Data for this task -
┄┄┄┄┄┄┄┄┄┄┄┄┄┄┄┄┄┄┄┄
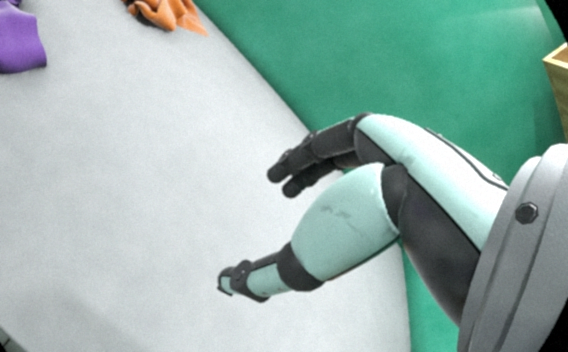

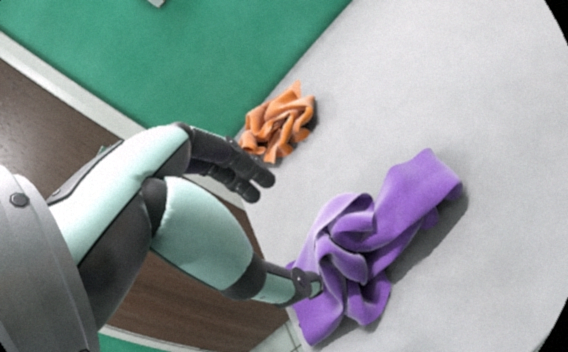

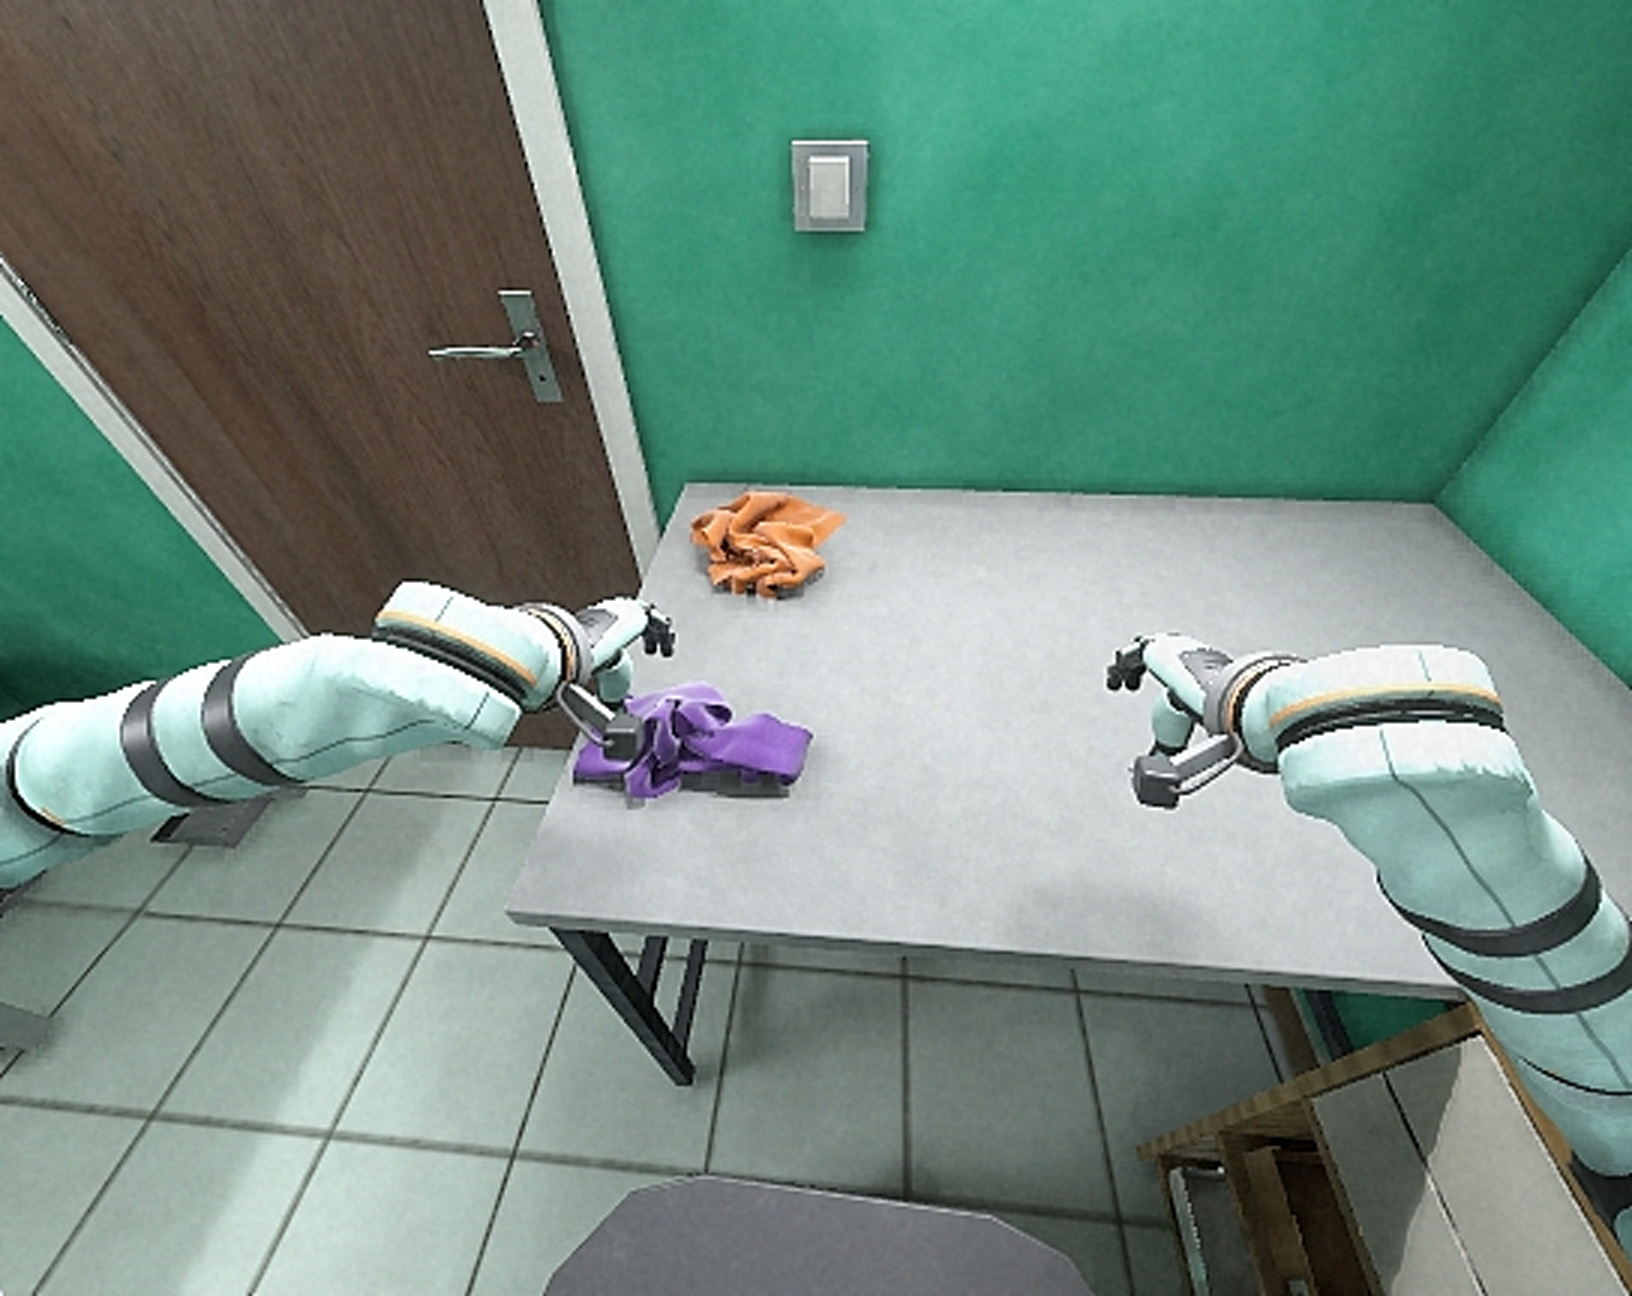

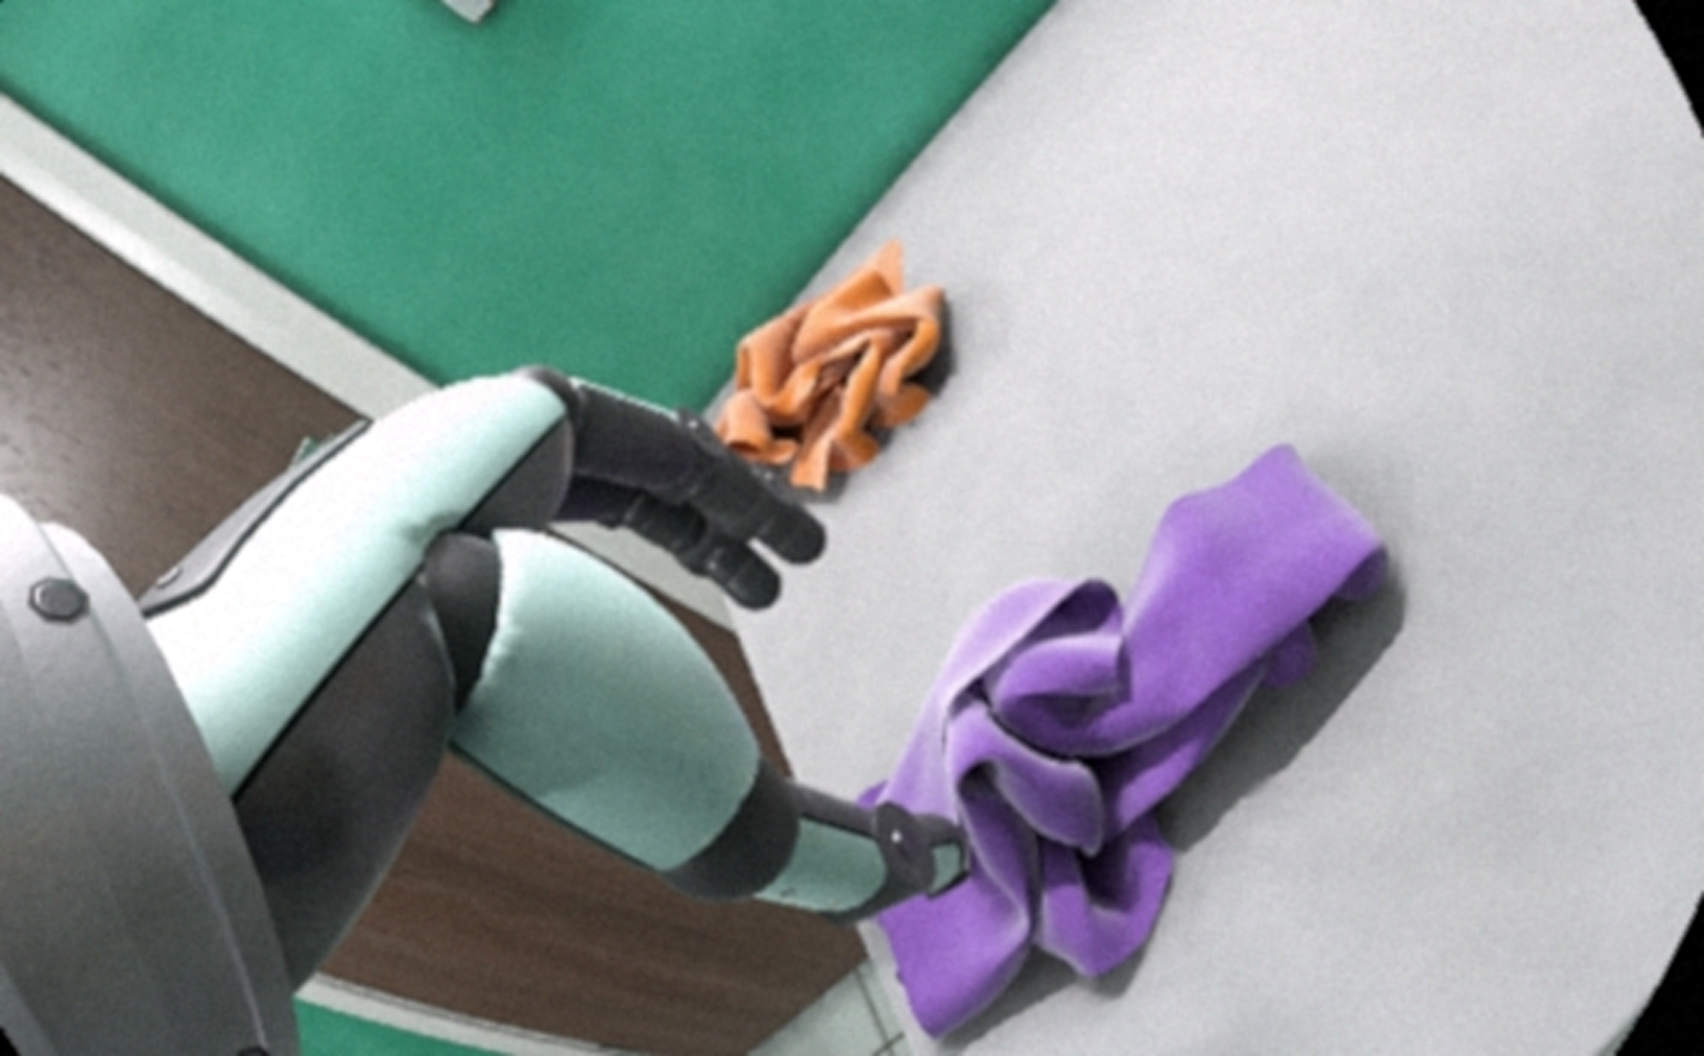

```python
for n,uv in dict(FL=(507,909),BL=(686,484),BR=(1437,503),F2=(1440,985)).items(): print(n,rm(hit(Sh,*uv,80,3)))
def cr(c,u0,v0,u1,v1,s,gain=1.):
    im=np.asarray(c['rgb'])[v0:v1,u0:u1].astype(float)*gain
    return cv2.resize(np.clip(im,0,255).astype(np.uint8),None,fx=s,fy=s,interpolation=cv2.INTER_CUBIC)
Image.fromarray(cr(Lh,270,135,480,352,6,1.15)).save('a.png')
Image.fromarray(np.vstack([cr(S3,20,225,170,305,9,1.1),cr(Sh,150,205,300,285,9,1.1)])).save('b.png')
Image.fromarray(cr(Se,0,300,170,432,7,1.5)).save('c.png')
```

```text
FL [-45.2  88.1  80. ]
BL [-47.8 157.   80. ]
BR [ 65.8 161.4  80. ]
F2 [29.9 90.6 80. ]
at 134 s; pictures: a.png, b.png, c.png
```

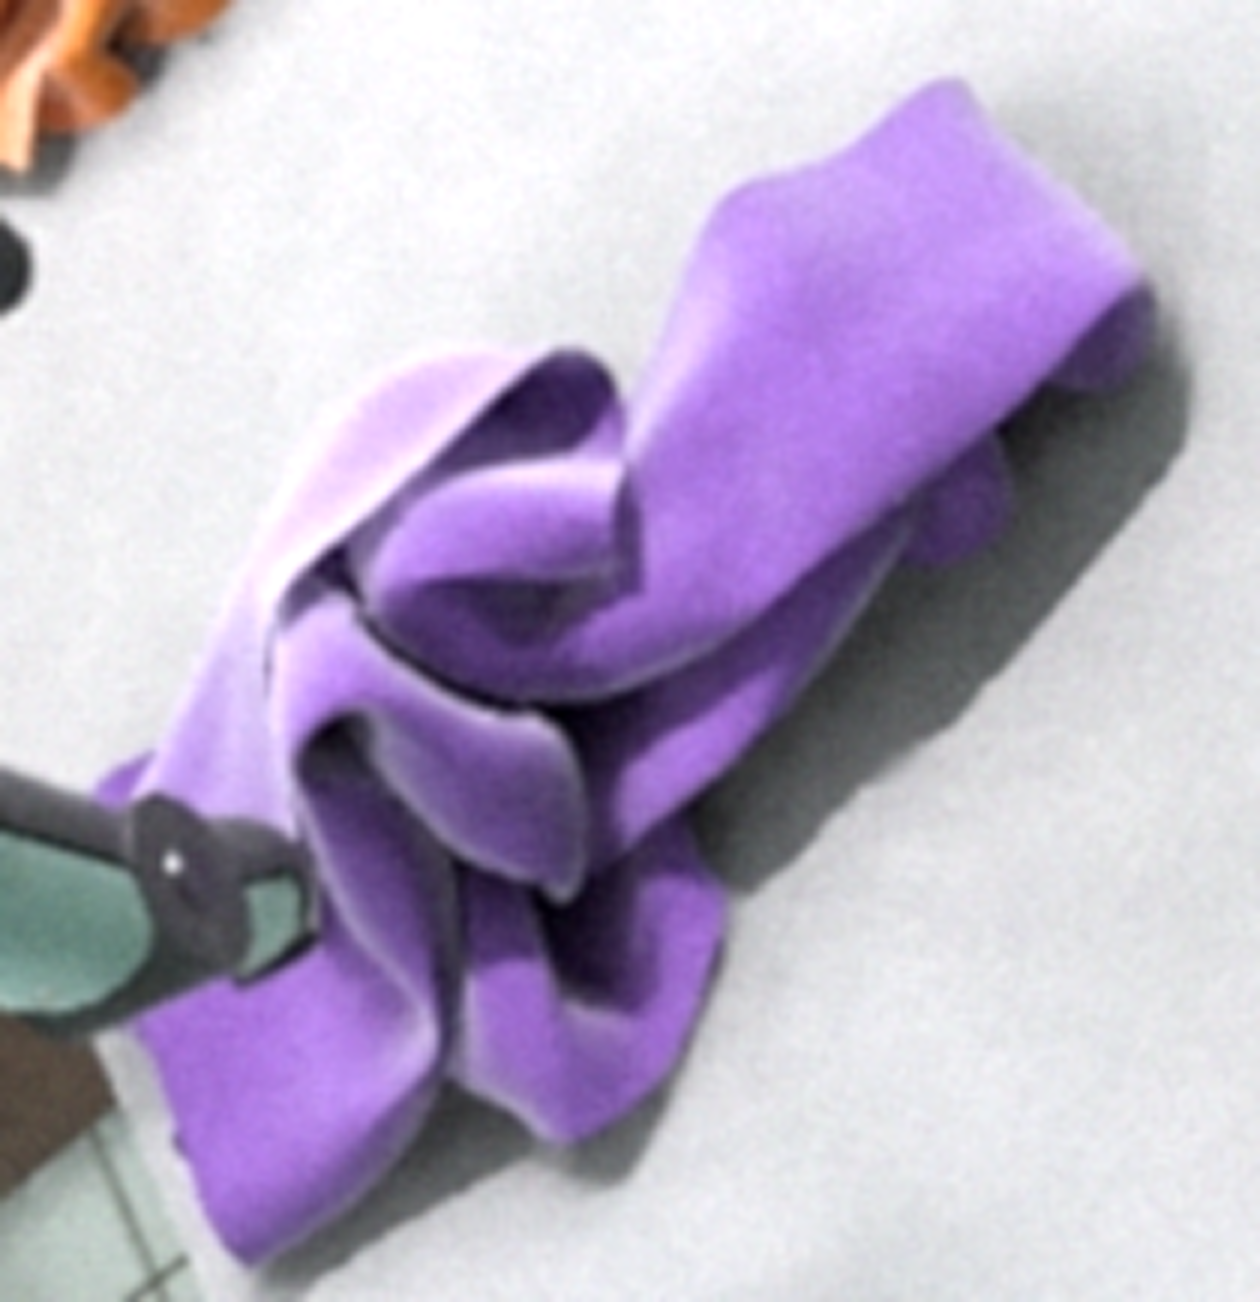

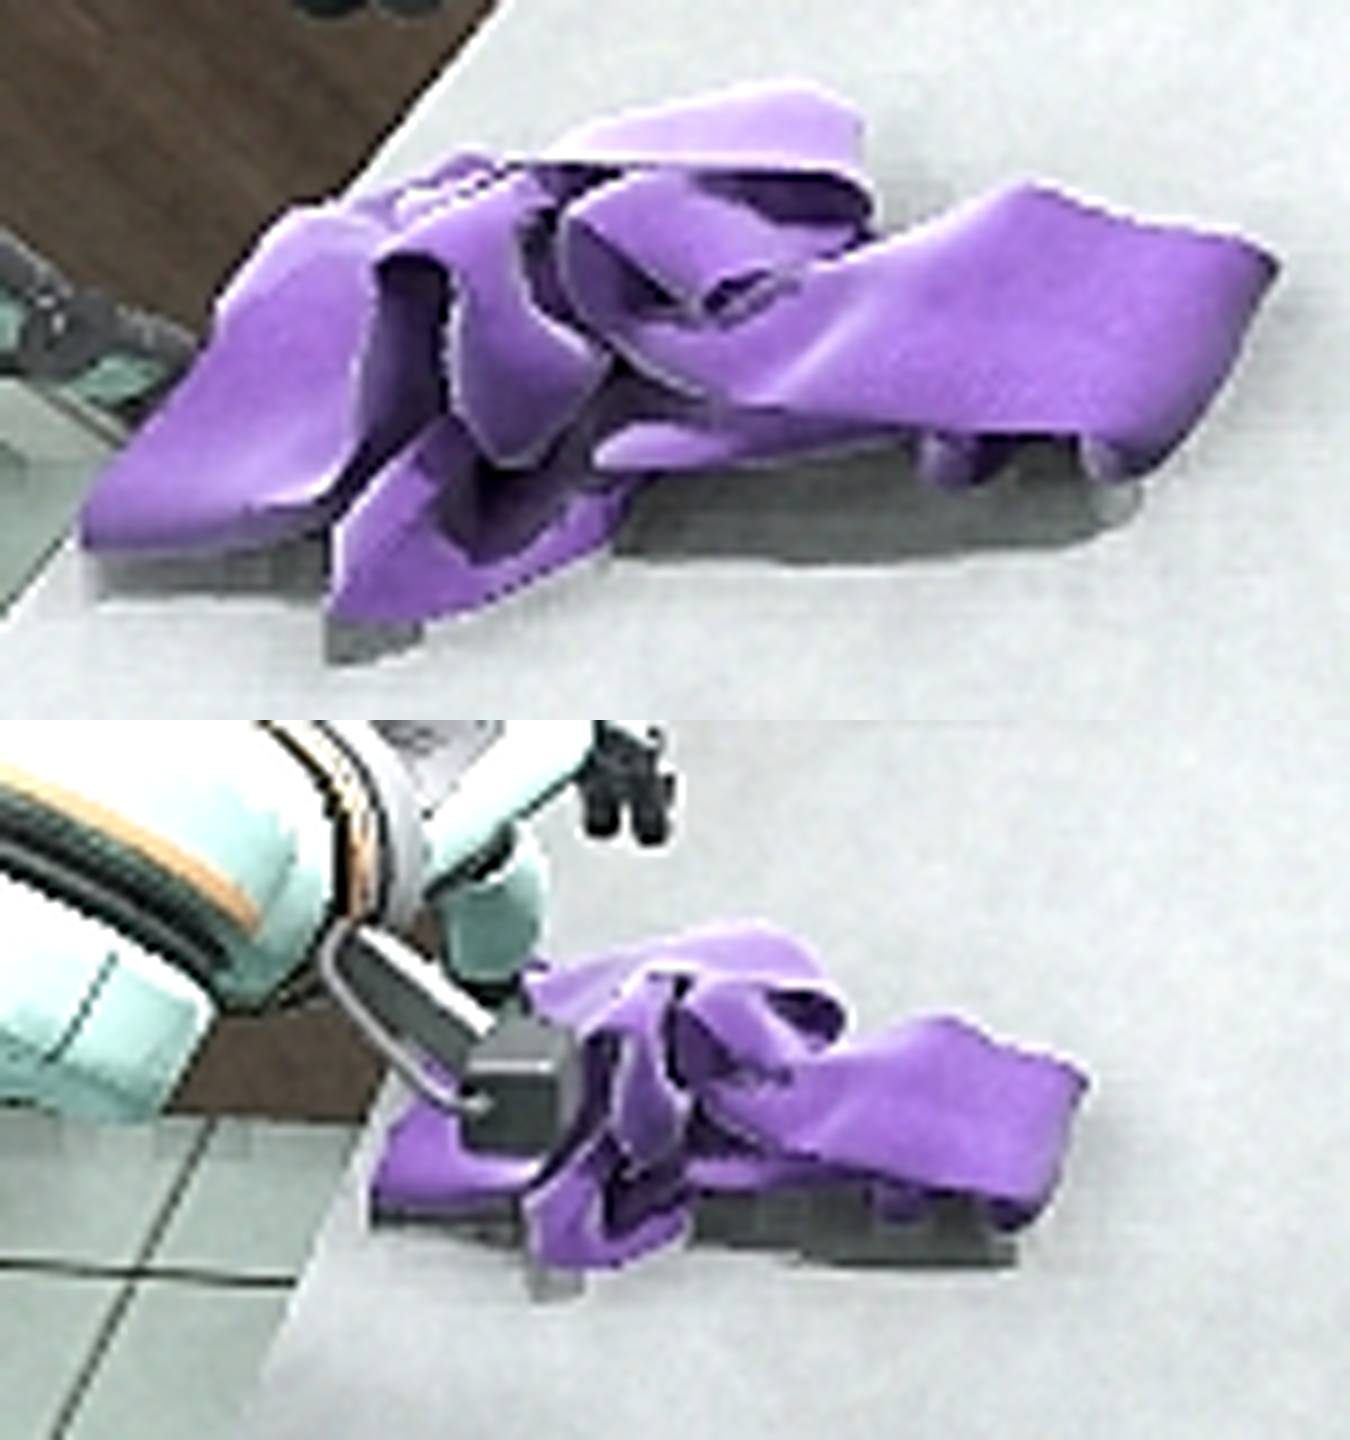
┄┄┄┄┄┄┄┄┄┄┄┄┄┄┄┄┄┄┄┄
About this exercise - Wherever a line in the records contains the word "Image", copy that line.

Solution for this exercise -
Image.fromarray(cr(Lh,270,135,480,352,6,1.15)).save('a.png')
Image.fromarray(np.vstack([cr(S3,20,225,170,305,9,1.1),cr(Sh,150,205,300,285,9,1.1)])).save('b.png')
Image.fromarray(cr(Se,0,300,170,432,7,1.5)).save('c.png')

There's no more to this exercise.